Centrifugal pumps are the devices which convert the mechanical energy into hydraulic energy by means of centrifugal force acting on the fluid. Centrifugal pumps are classified as roto dynamic type of pumps in which a dynamic pressure is developed to lift liquids from lower level to higher level. The basic working principle of centrifugal pump is that when a certain mass of liquid is made to rotate by an external force, it is thrown away from the central axis of rotation and a centrifugal pressure is developed which raises the liquid to higher level.
Classification of Centrifugal Pumps
Based on their utility, design and constructional features, centrifugal pumps can be classified as follows
- Shape and type of casing
- Volute or spiral casing
- Vortex or whirlpool casing
- Volute casing with guide blades.
- Working head
- Low head (up to 15m)
- Medium head (15m to 40m)
- High head (over 40m).
- Number of stages
- Single stage centrifugal pumps
- Multi stage centrifugal pumps.
- Liquid handled
- Closed impeller pump
- Semi closed impeller pump
- Open impeller pump.
- Specified speed
- Low specific speed pumps
- Medium specific speed pumps
- High specific speed pumps.
- Number of entrances to the impeller
- Single suction or single entry pump
- Double suction or double entry pump.
Main Components of a Centrifugal Pump
A centrifugal pump consists of the following elements,
- Suction pipe, strainer and foot valve
- Delivery pipe and delivery valve.
A rotating element consists of a vaned rotor called impeller. The impeller is mounted on a shaft which connects to the shaft of an electric motor. The vanes of the impeller may be curved, cylindrical or have more complex surfaces. But generally, series of backward curved vanes are equally spaced around the periphery of the shaft. The unit has a finite number of vanes, usually six to twelve. The impellers are of any one of the following three types.

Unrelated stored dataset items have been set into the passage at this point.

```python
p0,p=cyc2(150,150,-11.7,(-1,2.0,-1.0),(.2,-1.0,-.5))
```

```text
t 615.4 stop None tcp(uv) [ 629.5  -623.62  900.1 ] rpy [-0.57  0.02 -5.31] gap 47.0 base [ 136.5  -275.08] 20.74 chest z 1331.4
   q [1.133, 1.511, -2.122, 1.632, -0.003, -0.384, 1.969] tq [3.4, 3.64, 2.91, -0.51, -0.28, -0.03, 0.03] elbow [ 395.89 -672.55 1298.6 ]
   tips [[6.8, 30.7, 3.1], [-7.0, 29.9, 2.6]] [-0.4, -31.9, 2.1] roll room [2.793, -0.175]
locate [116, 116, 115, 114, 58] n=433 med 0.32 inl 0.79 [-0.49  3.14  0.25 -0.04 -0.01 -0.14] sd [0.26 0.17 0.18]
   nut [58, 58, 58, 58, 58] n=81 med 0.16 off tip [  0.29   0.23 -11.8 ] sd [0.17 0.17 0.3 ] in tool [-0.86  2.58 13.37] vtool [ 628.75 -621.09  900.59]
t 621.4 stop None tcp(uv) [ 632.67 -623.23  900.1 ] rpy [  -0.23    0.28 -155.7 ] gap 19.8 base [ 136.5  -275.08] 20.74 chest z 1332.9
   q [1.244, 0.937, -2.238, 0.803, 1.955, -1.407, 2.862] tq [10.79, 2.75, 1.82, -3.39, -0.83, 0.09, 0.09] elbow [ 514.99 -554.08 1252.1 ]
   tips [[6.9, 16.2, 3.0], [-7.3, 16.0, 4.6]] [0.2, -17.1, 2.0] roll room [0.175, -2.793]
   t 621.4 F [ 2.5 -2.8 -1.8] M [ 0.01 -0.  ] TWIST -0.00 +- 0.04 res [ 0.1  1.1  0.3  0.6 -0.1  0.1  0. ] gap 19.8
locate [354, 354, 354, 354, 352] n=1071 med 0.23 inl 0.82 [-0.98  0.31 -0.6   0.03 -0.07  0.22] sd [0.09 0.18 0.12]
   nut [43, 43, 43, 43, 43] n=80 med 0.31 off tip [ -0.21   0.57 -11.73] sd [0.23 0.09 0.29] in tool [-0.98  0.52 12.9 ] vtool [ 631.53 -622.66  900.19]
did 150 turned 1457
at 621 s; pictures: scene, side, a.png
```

Shrouded or closed impeller:
Figure (a) shows this type of impeller in which vanes are provided with metal cover plates or shrouds on both sides. The closed impeller provides a better guidance for the liquid and is more efficient.
Semi open type impeller:
Figure shows this type of impeller in which vanes has only the base plate and no crown plate.
Figure (c) shows the types of impeller in which vanes have neither the crown plate nor the base plate. The vanes are open on both sides.
It is an air tight chamber surrounding the impeller. It is similar to the casing of a reaction turbine. It contains suction and discharge arrangements and supporting for bearings. The essential purposes of casing are
- to guide water to and from the impeller, and
- to partially convert the kinetic energy into pressure energy.
Suction pipe, strainer and foot valve:
Suction pipe connects the centre (eye) of the impeller to the sump from which the liquid is to be lifted. The pipe is air tight so that there is no possibility of formation of air pockets. Suction pipe is provided with a strainer at its lower end so as to prevent the entry of solid particles, debris etc. into the pump.
The foot valve is a one-way valve located above the strainer into the suction pipe. It is used to fill the pump with liquid before it is started (i.e., priming) and it prevents back flow, when the pump is stopped.
Delivery pipe and delivery valve:
One end of the delivery pipe is connected to the outlet of the pump and the other end delivers the liquid to the required height. A regulating valve provided just near the pump outlet serves the control liquid flow.